FanDuel and DraftKings added $430 million in new NGR between them in the quarter, and DraftKings accounted for around three-quarters of that ,” observes EKG. “Given the overlap in customer base, that’s NGR going to DraftKings and not FanDuel.”

FanDuel is owned by Flutter Entertainment (NYSE: FLUT), which is the largest publicly traded gaming company in the world by market capitalization, implying it has the financial resources with which to ward off competition and continue growing.

FanDuel Still Thriving

FanDuel, which is one of the most valuable gaming brands in the world, may be losing some NGR ground to rivals, but that doesn’t mean the Flutter unit is rotting on the vine. Far from it.

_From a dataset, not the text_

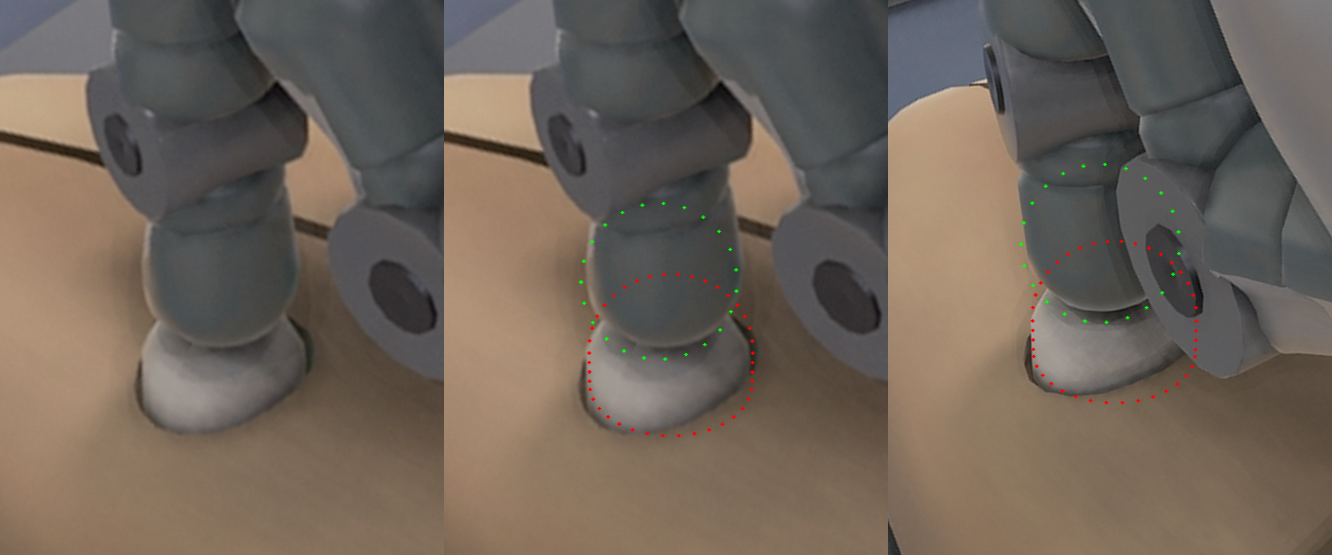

As EKG points out, it’s possible that FanDuel is both a victim of its own success and tougher comparisons. Regarding the latter notion, a point comes when the law of large numbers kicks in and it becomes difficult for revenue to consistently grow at elevated levels. Conversely, smaller competitors are coming off lower top-line bases, making it easier for them to outpace FanDuel in the NGR growth department. Plus, FanDuel is showing other signs of advantage over DraftKings and BetMGM.

“FanDuel is indeed lapping a 2Q24 net revenue margin of 10.0% compared to 6.4% margin for DraftKings and 5.9% for BetMGM, as well as a much higher revenue base,” adds EKG.

The research firm also points out that in the second quarter, nationwide net hold for online sportsbook operators was 8.13%. DraftKings was in-line with that percentage, but FanDuel was closer to 10% while BetMGM and Caesars Sportsbook were both below the national average.

DraftKings Can Garner More Upside

Already the other half of a US sports betting duopoly with FanDuel, DraftKings is likely the most credible threat to FanDuel’s pole position.

“DraftKings also has potentially more upside to come given its 2Q25 net revenue margin of 8.7% vs. 10.4% for FanDuel, and no. 1 ranking in our OSB product testing,” says EKG. “That’s not to say FanDuel isn’t still the clear market leader. It is, but the gap to the chasing pack looks closer than ever, in our view.”